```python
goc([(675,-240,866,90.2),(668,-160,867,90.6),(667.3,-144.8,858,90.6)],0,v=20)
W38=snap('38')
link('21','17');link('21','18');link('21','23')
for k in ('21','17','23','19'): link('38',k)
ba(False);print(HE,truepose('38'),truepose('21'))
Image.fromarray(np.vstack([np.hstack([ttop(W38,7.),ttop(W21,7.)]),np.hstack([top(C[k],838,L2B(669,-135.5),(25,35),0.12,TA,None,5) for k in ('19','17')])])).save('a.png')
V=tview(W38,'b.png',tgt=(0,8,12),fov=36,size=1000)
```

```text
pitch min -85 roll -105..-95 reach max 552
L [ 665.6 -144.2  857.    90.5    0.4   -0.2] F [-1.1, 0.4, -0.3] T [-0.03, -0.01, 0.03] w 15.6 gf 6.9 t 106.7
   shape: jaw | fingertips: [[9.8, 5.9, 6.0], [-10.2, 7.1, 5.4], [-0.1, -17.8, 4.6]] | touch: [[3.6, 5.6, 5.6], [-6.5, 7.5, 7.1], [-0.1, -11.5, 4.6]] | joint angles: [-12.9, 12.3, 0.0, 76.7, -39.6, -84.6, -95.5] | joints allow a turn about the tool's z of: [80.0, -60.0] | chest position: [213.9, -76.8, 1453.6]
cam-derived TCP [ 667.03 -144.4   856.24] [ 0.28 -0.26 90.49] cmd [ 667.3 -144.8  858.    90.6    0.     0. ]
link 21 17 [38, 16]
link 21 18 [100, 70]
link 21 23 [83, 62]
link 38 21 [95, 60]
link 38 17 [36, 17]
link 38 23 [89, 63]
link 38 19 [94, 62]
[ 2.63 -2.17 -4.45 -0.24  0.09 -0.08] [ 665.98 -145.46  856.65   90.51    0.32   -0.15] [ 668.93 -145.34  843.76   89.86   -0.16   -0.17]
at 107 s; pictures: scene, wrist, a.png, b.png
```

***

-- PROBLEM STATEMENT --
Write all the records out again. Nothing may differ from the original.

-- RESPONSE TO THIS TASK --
```python
goc([(675,-240,866,90.2),(668,-160,867,90.6),(667.3,-144.8,858,90.6)],0,v=20)
W38=snap('38')
link('21','17');link('21','18');link('21','23')
for k in ('21','17','23','19'): link('38',k)
ba(False);print(HE,truepose('38'),truepose('21'))
Image.fromarray(np.vstack([np.hstack([ttop(W38,7.),ttop(W21,7.)]),np.hstack([top(C[k],838,L2B(669,-135.5),(25,35),0.12,TA,None,5) for k in ('19','17')])])).save('a.png')
V=tview(W38,'b.png',tgt=(0,8,12),fov=36,size=1000)
```

```text
pitch min -85 roll -105..-95 reach max 552
L [ 665.6 -144.2  857.    90.5    0.4   -0.2] F [-1.1, 0.4, -0.3] T [-0.03, -0.01, 0.03] w 15.6 gf 6.9 t 106.7
   shape: jaw | fingertips: [[9.8, 5.9, 6.0], [-10.2, 7.1, 5.4], [-0.1, -17.8, 4.6]] | touch: [[3.6, 5.6, 5.6], [-6.5, 7.5, 7.1], [-0.1, -11.5, 4.6]] | joint angles: [-12.9, 12.3, 0.0, 76.7, -39.6, -84.6, -95.5] | joints allow a turn about the tool's z of: [80.0, -60.0] | chest position: [213.9, -76.8, 1453.6]
cam-derived TCP [ 667.03 -144.4   856.24] [ 0.28 -0.26 90.49] cmd [ 667.3 -144.8  858.    90.6    0.     0. ]
link 21 17 [38, 16]
link 21 18 [100, 70]
link 21 23 [83, 62]
link 38 21 [95, 60]
link 38 17 [36, 17]
link 38 23 [89, 63]
link 38 19 [94, 62]
[ 2.63 -2.17 -4.45 -0.24  0.09 -0.08] [ 665.98 -145.46  856.65   90.51    0.32   -0.15] [ 668.93 -145.34  843.76   89.86   -0.16   -0.17]
at 107 s; pictures: scene, wrist, a.png, b.png
```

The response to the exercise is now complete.